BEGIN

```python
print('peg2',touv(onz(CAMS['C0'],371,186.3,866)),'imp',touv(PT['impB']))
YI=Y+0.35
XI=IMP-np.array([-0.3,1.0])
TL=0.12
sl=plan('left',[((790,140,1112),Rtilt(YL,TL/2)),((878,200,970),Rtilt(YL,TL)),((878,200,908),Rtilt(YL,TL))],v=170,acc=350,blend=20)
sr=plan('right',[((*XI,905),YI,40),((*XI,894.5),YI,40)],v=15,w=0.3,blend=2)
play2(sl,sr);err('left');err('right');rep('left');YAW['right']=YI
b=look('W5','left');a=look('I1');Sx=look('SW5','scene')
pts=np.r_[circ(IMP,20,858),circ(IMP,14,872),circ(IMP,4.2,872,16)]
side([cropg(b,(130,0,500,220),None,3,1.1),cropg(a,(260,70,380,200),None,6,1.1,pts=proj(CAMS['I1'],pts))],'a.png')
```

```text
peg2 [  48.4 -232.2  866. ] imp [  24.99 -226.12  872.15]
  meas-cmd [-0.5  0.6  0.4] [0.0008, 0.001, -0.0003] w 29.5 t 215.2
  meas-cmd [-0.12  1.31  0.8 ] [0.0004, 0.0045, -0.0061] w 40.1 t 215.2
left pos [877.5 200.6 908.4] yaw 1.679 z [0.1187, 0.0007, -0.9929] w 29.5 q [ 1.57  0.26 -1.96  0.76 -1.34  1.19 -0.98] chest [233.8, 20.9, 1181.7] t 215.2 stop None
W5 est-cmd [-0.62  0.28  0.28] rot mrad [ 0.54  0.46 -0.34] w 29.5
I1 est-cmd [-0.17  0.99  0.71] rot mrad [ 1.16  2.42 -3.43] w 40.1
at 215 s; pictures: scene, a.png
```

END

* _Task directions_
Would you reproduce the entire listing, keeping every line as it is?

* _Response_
```python
print('peg2',touv(onz(CAMS['C0'],371,186.3,866)),'imp',touv(PT['impB']))
YI=Y+0.35
XI=IMP-np.array([-0.3,1.0])
TL=0.12
sl=plan('left',[((790,140,1112),Rtilt(YL,TL/2)),((878,200,970),Rtilt(YL,TL)),((878,200,908),Rtilt(YL,TL))],v=170,acc=350,blend=20)
sr=plan('right',[((*XI,905),YI,40),((*XI,894.5),YI,40)],v=15,w=0.3,blend=2)
play2(sl,sr);err('left');err('right');rep('left');YAW['right']=YI
b=look('W5','left');a=look('I1');Sx=look('SW5','scene')
pts=np.r_[circ(IMP,20,858),circ(IMP,14,872),circ(IMP,4.2,872,16)]
side([cropg(b,(130,0,500,220),None,3,1.1),cropg(a,(260,70,380,200),None,6,1.1,pts=proj(CAMS['I1'],pts))],'a.png')
```

```text
peg2 [  48.4 -232.2  866. ] imp [  24.99 -226.12  872.15]
  meas-cmd [-0.5  0.6  0.4] [0.0008, 0.001, -0.0003] w 29.5 t 215.2
  meas-cmd [-0.12  1.31  0.8 ] [0.0004, 0.0045, -0.0061] w 40.1 t 215.2
left pos [877.5 200.6 908.4] yaw 1.679 z [0.1187, 0.0007, -0.9929] w 29.5 q [ 1.57  0.26 -1.96  0.76 -1.34  1.19 -0.98] chest [233.8, 20.9, 1181.7] t 215.2 stop None
W5 est-cmd [-0.62  0.28  0.28] rot mrad [ 0.54  0.46 -0.34] w 29.5
I1 est-cmd [-0.17  0.99  0.71] rot mrad [ 1.16  2.42 -3.43] w 40.1
at 215 s; pictures: scene, a.png
```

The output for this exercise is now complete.